A Galdós le colgó Valle-Inclán el mote de Benito el Garbancero, y desde entonces el apelativo ha hecho tanta fortuna que sigue usándose de forma recurrente por parte de quienes intentan desacreditar la obra de quien fue el máximo exponente del realismo español y constituye para muchos la segunda gran cima de nuestra literatura. La cosa sucedía en la escena cuarta de Luces de bohemia, cuando Max Estrella y Don Latino se encontraban, en medio de su enloquecido paseo por las calles de un Madrid fronterizo con la pesadilla, con tres personajes a quienes la oportuna acotación presentaba como los «Epígonos del Parnaso Modernista». «Precisamente ahora está vacante el sillón de Don Benito el Garbancero», decía uno de ellos, Dorio de Gádex, al comentar la posibilidad de que la Real Academia incorporase a Max Estrella a sus filas. Y aunque ninguna mención más se hiciera al personaje a quien se nombraba de forma tan despectiva, no hacía falta entrar en explicaciones para que los lectores y el público de la obra supieran hacia quién iba dirigido el perdigonazo.

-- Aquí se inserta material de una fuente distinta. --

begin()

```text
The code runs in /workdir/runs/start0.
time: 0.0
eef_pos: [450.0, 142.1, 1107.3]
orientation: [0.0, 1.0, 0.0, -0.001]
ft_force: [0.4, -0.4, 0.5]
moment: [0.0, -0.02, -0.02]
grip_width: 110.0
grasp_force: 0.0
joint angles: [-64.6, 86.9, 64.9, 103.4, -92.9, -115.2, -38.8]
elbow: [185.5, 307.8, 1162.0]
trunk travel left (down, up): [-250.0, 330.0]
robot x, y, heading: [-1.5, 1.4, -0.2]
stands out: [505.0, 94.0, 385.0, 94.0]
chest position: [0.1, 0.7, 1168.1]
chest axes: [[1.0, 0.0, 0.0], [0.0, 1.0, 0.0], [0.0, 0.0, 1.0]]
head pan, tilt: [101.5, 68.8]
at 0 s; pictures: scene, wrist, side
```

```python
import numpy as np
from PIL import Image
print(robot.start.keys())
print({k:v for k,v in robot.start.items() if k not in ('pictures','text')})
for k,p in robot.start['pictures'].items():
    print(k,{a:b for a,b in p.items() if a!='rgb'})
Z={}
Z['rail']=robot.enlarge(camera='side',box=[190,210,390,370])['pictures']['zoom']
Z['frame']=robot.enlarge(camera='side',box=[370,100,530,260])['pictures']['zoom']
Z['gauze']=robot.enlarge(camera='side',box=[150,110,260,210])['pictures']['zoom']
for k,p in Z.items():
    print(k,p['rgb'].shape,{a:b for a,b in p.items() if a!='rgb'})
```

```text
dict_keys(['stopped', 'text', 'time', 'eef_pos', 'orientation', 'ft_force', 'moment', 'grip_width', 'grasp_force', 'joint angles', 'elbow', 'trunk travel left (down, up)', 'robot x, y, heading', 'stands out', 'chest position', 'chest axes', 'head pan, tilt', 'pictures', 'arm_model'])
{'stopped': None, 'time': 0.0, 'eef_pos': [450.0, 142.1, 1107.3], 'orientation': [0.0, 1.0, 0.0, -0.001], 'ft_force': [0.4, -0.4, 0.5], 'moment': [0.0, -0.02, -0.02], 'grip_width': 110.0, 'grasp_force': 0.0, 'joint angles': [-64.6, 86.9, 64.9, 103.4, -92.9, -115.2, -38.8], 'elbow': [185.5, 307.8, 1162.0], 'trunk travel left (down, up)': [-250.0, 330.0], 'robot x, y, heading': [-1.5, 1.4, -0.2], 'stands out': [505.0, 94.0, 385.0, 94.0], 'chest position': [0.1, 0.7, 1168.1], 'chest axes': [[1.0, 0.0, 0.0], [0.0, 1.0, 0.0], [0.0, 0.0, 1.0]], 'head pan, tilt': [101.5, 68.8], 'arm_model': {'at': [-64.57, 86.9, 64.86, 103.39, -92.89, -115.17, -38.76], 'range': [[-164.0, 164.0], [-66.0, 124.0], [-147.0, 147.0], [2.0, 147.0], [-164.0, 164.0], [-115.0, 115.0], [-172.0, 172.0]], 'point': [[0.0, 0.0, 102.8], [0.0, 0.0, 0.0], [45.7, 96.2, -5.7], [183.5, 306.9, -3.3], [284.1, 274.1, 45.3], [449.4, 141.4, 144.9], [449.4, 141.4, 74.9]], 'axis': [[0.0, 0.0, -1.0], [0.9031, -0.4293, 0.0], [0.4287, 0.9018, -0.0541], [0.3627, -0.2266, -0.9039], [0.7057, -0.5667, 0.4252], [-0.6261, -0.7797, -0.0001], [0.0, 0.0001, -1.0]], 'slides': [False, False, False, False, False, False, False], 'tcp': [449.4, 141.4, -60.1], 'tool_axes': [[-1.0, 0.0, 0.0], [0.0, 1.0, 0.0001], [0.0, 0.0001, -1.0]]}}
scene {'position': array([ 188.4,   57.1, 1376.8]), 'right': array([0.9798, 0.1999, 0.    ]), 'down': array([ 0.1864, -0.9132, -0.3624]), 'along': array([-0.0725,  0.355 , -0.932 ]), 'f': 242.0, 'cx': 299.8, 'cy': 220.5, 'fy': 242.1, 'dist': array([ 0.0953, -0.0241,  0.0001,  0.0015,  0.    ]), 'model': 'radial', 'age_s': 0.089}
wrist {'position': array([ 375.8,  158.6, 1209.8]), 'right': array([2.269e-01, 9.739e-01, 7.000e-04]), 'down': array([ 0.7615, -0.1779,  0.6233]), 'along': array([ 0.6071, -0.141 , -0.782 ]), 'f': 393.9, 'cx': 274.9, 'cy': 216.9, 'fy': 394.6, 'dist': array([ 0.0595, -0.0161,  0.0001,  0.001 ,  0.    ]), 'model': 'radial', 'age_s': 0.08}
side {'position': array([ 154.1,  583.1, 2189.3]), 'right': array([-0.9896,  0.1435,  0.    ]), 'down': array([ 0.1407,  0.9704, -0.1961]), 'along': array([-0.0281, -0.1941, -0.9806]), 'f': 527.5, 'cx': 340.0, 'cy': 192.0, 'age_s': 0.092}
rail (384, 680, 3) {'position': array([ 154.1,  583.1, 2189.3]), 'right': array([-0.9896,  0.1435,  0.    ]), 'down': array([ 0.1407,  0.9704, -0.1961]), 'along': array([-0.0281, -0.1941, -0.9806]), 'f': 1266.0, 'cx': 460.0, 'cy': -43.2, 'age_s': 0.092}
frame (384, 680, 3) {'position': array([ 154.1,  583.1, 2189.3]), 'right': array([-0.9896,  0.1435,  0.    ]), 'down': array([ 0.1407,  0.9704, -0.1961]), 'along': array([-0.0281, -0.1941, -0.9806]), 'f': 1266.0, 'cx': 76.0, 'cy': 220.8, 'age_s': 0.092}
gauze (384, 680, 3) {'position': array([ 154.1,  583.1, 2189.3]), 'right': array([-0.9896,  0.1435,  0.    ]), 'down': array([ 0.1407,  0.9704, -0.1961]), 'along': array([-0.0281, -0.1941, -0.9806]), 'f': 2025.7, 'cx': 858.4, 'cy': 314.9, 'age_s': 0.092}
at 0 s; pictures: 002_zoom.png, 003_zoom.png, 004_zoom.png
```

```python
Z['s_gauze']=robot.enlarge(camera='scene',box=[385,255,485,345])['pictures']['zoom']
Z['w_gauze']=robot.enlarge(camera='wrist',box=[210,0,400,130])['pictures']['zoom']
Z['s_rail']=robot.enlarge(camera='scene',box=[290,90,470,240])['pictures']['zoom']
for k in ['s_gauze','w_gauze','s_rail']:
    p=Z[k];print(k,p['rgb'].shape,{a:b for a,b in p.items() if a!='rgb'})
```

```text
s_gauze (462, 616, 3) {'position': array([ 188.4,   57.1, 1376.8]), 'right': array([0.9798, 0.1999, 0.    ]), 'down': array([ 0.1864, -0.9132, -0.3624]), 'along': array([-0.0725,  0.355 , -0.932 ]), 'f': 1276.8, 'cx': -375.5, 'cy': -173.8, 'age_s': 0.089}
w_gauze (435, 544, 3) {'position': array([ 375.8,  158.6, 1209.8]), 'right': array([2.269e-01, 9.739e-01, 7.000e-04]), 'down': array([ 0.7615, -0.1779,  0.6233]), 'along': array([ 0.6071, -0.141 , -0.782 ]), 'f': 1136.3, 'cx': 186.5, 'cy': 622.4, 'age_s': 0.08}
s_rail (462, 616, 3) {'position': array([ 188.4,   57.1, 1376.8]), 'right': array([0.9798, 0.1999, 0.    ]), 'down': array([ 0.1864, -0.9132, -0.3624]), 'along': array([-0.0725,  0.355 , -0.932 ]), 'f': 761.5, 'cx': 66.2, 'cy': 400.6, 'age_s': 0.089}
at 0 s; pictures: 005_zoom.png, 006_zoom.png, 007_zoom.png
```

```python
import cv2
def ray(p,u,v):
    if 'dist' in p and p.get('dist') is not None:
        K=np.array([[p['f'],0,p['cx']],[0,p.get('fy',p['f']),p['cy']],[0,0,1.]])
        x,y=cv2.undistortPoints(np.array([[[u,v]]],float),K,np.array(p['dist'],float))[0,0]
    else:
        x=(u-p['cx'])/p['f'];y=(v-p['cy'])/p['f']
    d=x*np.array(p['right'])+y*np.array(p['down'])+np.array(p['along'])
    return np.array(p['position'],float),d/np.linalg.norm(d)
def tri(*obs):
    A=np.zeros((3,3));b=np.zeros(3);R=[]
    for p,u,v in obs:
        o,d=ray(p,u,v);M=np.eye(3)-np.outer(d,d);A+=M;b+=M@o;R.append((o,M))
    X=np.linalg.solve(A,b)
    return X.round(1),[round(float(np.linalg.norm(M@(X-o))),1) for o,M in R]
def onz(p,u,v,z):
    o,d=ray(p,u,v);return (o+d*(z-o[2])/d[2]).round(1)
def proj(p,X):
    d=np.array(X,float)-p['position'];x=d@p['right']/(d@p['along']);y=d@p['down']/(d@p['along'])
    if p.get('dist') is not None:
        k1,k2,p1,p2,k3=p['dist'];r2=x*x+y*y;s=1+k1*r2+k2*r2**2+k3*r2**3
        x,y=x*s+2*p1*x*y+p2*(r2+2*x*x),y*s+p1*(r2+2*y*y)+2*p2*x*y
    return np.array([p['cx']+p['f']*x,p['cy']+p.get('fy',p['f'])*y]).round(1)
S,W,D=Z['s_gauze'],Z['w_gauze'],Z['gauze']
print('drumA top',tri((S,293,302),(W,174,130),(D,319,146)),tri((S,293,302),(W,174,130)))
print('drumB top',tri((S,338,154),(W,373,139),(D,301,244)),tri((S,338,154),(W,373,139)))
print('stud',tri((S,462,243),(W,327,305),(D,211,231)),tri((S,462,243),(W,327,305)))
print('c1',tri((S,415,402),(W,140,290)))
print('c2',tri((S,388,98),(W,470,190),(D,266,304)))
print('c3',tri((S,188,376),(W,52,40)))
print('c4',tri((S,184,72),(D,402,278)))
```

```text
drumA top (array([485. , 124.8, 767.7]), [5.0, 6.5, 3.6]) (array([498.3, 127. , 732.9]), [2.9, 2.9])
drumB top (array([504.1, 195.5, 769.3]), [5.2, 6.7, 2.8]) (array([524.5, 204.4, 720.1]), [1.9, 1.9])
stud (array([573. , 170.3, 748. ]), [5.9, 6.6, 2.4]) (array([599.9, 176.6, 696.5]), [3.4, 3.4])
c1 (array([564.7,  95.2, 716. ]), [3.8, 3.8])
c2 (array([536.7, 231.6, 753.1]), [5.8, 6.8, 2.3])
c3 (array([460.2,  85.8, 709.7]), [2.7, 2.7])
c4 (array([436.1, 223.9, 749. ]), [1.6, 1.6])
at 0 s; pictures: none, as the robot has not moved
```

La primera versión de Luces de bohemia se publicó en 1920, el mismo año de la muerte de Galdós, pero ya antes había tenido ocasiones Valle-Inclán para desacreditar a quien llevaba muchos años convertido en uno de los representantes por antonomasia de nuestras letras. Por mucho que en los predios literarios sea habitual ver cómo las generaciones incipientes desacreditan a los miembros más eximios de aquéllas que las precedieron —y Galdós encarnaba una forma de narrar que tanto las vanguardias como una parte de la Generación del 98 pretendían dar por superada—, y aunque nos hayamos acostumbrado a las rencillas entre autores con diferentes escuelas o motivaciones —resultaría ocioso recordar las invectivas de Quevedo contra Góngora, o la inquina que mostró siempre Lope hacia Cervantes—, en el caso de Valle la cosa cobraba un cariz más personal. Todo arrancó a finales de 1912, cuando el gallego remitió una carta a Galdós, quien por aquel entonces ejercía funciones de director artístico en el Teatro Español de Madrid, para anunciarle que pronto un periódico comenzaría a publicar por entregas su comedia El embrujado. La intención de Valle era que Galdós estuviera al tanto para evaluar si le interesaba representar aquella obra en el escenario que tenía bajo su tutela. Finalmente, la representación no se llevó a cabo por motivos económicos, y aunque lo más probable es que Galdós no tuviera nada que ver con ello, Valle consideró que tampoco había hecho nada por revertirla y comenzó a cargar contra él cada vez que tenía ocasión. Cuando en febrero de 1913 celebró en el Ateneo de Madrid una lectura pública de su obra y salió a colación el tema de su frustrado montaje sobre las tablas del Español, un periodista le preguntó: «¿En su opinión qué debería haber hecho Benito Pérez Galdós en este asunto?» La respuesta de Valle fue taxativa y admite pocas dudas acerca de su animadversión hacia el novelista: «Morirse».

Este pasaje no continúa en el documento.